Recorde de mais de 14 milhões de desempregados no Brasil

Pnad Contínua, divulgada pelo IBGE, revelou que a taxa de desemprego no país é de 14,4%

O País registrou um recorde de 14,423 milhões de pessoas desempregadas no trimestre encerrado em fevereiro, segundo os dados da Pesquisa Nacional por Amostra de Domicílios Contínua (Pnad Contínua) realizada pelo Instituto Brasileiro de Geografia e Estatística (IBGE).

A taxa de desemprego passou de 14,1% no trimestre encerrado em novembro para 14,4% no trimestre terminado em fevereiro. Em relação a novembro, são 400 mil pessoas a mais em busca de uma vaga. Em relação a fevereiro de 2020, são 2,080 milhões de pessoas a mais procurando trabalho.

A população ocupada somou 85,899 milhões de pessoas, 321 mil trabalhadores a mais em um trimestre. A população inativa (fora da força de trabalho) somou 76,431 milhões de pessoas no trimestre encerrado em fevereiro, 18 mil a mais que no trimestre anterior. Em relação ao mesmo período de 2020, a população inativa aumentou em 10,494 milhões de pessoas.

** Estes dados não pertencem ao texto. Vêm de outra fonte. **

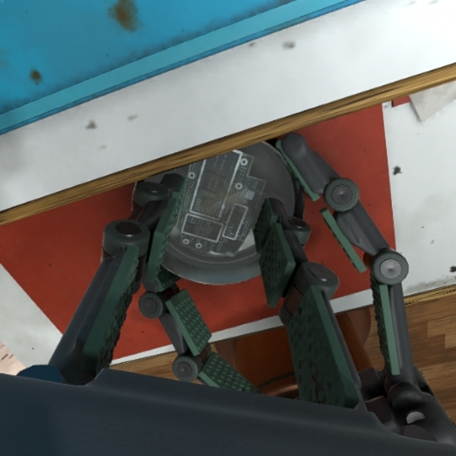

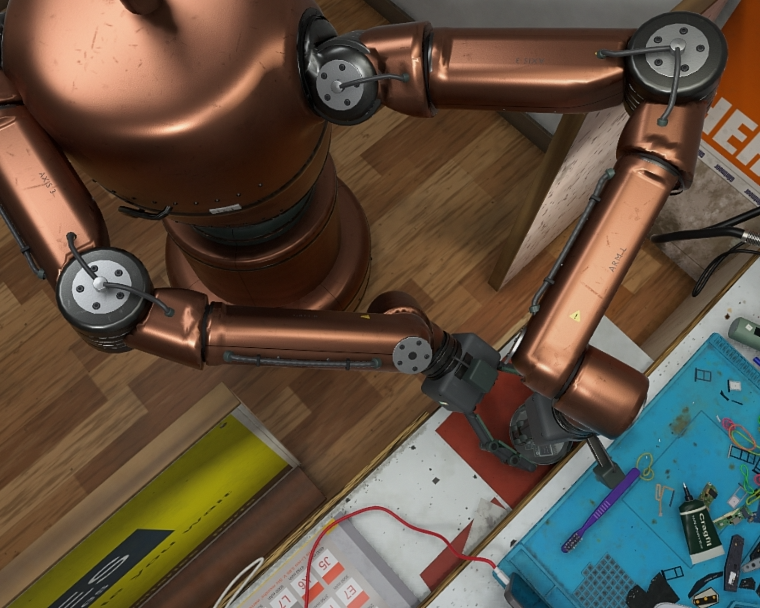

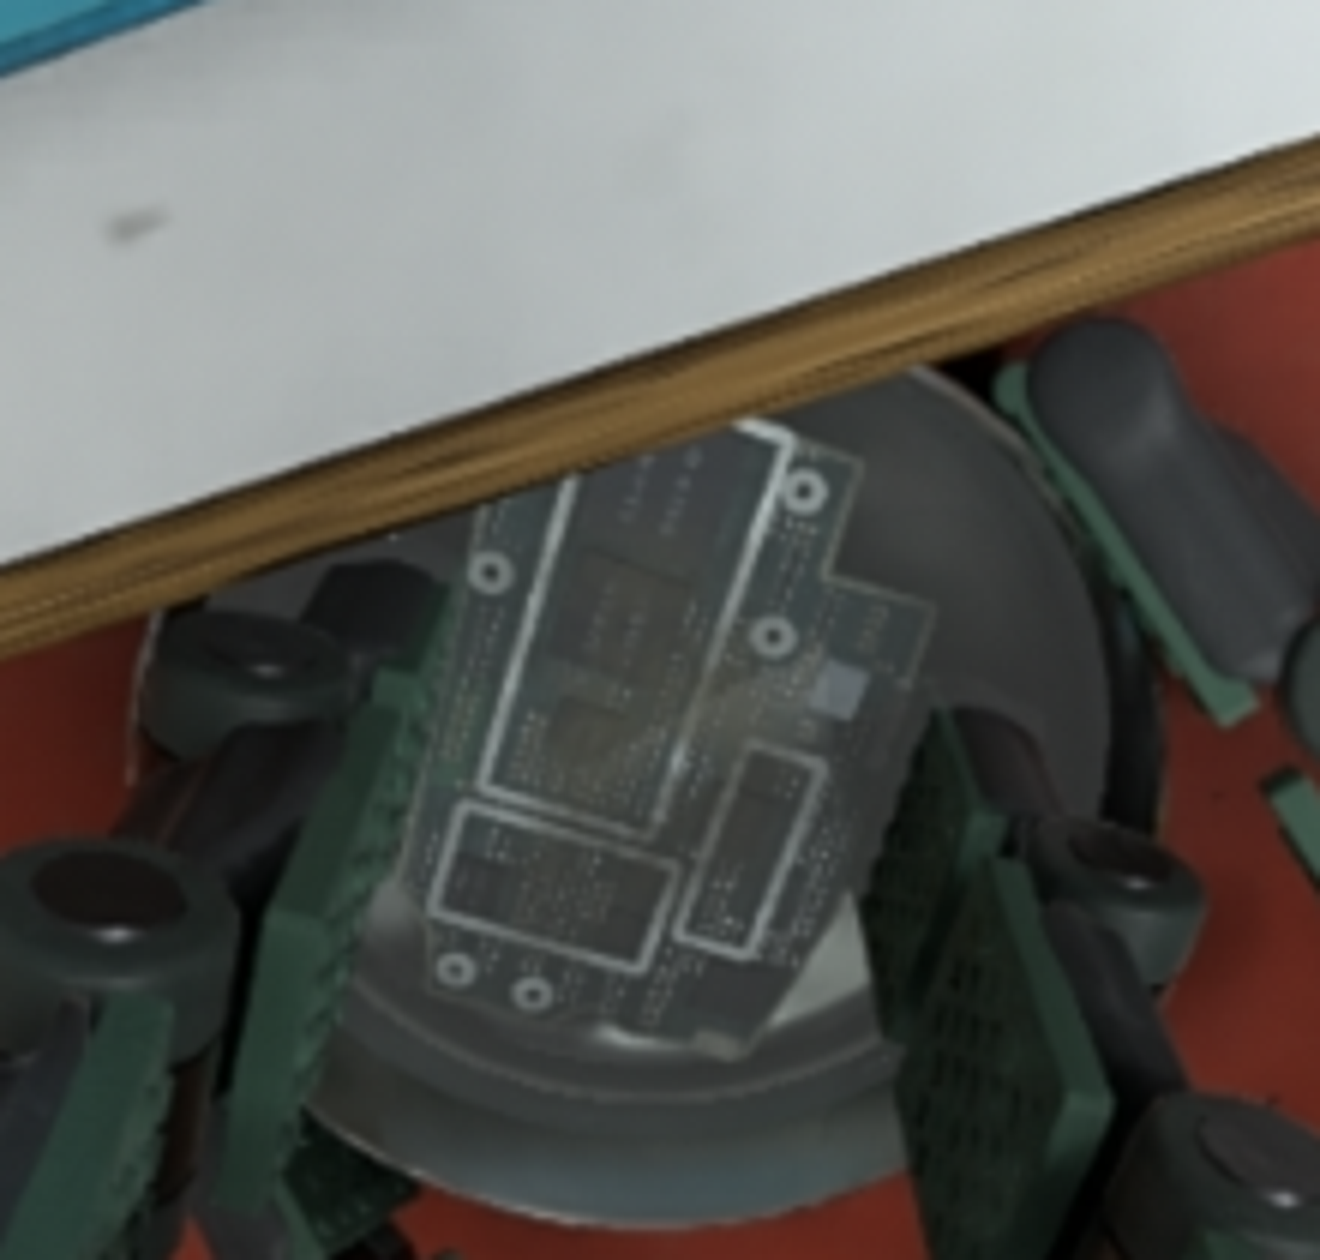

O nível da ocupação – porcentual de pessoas ocupadas na população em idade de trabalhar – caiu de 54,5% no trimestre encerrado em fevereiro de 2020 para 48,6% no trimestre até fevereiro de 2021. No trimestre terminado em novembro de 2020, o nível da ocupação era de 48,6%.

Subocupação por insuficiência de horas trabalhadas

A taxa de subocupação por insuficiência de horas trabalhadas ficou em 8,0% no trimestre até fevereiro, ante 7,8% no trimestre até novembro, segundo o IBGE. Em todo o Brasil, há 6,890 milhões de trabalhadores subocupados por insuficiência de horas trabalhadas.

O indicador inclui as pessoas ocupadas com uma jornada inferior a 40 horas semanais que gostariam de trabalhar por um período maior.

Na passagem do trimestre até novembro para o trimestre até fevereiro, houve um aumento de 177 mil pessoas na população nessa condição. O País tem 406 mil pessoas subocupadas por insuficiência de horas trabalhadas a mais em um ano.

Informalidade

O Brasil alcançou uma taxa de informalidade de 39,6% no trimestre até fevereiro, com 34,014 milhões de trabalhadores atuando informalmente. Em apenas um trimestre, mais 526 mil pessoas passaram a atuar como trabalhadores informais.

A proporção de trabalhadores ocupados contribuindo para a previdência social ficou em 64,4% no trimestre até fevereiro.

Carteira assinada

O trimestre encerrado em fevereiro mostrou um fechamento de 266 mil vagas com carteira assinada no setor privado em relação ao trimestre encerrado em novembro. Na comparação com o trimestre até fevereiro de do ano passado, 3,928 milhões de vagas com carteira assinada foram perdidas no setor privado.

O total de pessoas trabalhando com carteira assinada no setor privado foi de 29,697 milhões no trimestre até fevereiro, enquanto outros 9,796 milhões atuavam sem carteira assinada, 62 mil a mais que no trimestre anterior. Em relação ao trimestre até fevereiro de 2020, foram extintas 1,848 milhão de vagas sem carteira no setor privado.

O trabalho por conta própria ganhou 716 mil pessoas a mais em um trimestre, mas ainda tem 824 mil a menos que o patamar de um ano antes, totalizando 23,653 milhões de pessoas.